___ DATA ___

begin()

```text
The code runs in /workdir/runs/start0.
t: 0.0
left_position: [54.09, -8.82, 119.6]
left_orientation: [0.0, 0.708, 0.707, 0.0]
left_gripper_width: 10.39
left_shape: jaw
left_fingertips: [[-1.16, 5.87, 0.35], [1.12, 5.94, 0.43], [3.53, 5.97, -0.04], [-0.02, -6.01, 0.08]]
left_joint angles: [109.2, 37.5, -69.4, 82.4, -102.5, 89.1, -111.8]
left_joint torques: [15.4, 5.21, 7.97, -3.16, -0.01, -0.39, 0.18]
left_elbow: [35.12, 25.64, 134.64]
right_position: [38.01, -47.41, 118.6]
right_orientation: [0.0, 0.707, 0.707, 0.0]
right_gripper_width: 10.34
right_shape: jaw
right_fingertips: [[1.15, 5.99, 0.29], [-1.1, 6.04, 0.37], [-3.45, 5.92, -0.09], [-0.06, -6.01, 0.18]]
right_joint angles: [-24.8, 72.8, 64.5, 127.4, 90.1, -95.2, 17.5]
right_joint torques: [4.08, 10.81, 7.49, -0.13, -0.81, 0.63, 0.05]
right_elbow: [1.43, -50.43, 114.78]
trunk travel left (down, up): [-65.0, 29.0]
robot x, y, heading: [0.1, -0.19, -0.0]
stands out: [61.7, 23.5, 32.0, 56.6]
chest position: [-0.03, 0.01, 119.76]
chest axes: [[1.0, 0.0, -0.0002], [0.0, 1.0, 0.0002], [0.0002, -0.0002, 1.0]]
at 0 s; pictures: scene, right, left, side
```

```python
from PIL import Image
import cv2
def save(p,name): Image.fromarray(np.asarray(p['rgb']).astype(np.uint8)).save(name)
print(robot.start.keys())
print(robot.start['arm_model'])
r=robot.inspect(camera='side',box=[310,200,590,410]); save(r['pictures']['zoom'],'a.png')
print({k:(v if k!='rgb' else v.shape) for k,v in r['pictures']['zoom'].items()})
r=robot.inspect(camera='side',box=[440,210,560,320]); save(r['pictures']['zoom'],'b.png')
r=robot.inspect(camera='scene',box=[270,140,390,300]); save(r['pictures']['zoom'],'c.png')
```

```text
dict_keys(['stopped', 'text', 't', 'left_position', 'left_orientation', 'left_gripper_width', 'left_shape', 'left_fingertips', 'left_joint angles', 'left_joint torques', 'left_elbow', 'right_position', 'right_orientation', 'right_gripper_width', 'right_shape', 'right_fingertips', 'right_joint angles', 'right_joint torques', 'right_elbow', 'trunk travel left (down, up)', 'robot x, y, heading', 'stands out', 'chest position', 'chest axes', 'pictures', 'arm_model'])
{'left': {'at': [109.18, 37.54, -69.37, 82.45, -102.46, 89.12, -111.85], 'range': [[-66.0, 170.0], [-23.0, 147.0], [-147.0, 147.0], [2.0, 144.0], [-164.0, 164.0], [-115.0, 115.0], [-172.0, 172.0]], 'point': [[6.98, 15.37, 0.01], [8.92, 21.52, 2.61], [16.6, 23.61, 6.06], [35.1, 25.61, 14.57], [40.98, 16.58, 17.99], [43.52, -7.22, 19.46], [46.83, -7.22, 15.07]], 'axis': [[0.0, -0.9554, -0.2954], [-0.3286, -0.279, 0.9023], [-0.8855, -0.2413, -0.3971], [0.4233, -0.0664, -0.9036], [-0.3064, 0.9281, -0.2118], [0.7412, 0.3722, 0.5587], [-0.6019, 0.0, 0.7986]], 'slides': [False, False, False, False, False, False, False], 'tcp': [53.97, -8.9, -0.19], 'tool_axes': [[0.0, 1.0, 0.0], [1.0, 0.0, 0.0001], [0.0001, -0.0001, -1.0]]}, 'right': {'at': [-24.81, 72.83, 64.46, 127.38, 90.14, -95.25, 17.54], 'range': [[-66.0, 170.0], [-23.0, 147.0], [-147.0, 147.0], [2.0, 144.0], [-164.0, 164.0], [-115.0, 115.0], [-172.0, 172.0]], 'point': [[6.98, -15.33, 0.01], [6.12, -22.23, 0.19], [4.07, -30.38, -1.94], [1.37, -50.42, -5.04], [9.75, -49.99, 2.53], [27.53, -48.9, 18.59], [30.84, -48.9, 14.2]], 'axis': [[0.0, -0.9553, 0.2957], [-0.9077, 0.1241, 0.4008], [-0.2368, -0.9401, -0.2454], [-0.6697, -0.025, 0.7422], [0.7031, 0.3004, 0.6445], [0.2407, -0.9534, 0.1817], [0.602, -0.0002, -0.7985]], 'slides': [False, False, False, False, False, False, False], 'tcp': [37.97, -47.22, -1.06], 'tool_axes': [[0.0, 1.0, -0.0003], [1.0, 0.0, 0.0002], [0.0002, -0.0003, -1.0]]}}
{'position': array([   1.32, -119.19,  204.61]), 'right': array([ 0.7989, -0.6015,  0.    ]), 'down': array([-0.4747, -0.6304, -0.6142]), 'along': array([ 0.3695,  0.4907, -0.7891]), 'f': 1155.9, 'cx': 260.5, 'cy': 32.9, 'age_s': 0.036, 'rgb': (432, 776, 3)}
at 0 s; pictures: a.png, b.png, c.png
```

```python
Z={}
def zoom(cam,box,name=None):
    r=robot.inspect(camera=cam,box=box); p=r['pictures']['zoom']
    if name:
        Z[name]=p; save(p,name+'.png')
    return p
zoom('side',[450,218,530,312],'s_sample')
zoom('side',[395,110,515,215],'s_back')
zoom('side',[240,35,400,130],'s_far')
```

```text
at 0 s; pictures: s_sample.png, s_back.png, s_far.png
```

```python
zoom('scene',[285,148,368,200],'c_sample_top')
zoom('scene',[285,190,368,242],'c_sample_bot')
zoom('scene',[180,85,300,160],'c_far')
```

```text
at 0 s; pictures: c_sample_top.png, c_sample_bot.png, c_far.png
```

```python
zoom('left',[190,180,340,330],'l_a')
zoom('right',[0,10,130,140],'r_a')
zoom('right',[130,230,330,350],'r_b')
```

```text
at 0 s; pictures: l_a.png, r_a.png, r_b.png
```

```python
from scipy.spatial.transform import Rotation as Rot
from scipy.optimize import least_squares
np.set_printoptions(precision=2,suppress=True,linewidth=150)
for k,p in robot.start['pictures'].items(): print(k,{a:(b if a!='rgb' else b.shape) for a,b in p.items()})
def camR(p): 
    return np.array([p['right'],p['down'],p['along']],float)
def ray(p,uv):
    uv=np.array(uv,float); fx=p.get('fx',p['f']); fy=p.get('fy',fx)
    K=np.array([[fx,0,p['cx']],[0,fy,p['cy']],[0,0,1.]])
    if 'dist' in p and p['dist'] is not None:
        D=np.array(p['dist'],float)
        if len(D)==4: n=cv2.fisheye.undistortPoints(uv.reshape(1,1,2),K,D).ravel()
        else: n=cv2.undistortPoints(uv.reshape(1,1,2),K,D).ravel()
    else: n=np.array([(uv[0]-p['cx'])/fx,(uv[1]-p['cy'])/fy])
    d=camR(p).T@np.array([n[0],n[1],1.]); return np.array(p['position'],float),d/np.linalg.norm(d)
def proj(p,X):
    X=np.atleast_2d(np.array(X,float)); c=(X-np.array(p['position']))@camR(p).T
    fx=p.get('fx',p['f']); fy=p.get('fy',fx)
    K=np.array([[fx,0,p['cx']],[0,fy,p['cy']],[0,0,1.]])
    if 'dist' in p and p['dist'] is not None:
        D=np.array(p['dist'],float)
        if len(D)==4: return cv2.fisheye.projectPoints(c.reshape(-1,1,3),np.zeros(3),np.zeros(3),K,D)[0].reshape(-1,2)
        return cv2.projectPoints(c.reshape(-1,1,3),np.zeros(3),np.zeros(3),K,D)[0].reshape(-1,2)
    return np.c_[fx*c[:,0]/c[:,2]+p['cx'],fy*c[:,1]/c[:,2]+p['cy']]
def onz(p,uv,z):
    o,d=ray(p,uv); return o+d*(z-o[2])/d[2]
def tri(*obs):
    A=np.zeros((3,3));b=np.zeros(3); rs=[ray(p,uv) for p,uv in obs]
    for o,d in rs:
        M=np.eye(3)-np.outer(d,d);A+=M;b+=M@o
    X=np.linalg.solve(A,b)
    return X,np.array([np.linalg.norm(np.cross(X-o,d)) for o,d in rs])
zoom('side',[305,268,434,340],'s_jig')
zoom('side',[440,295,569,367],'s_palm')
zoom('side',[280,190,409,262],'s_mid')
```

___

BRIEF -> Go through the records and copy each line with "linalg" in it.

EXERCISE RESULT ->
    d=camR(p).T@np.array([n[0],n[1],1.]); return np.array(p['position'],float),d/np.linalg.norm(d)
    X=np.linalg.solve(A,b)
    return X,np.array([np.linalg.norm(np.cross(X-o,d)) for o,d in rs])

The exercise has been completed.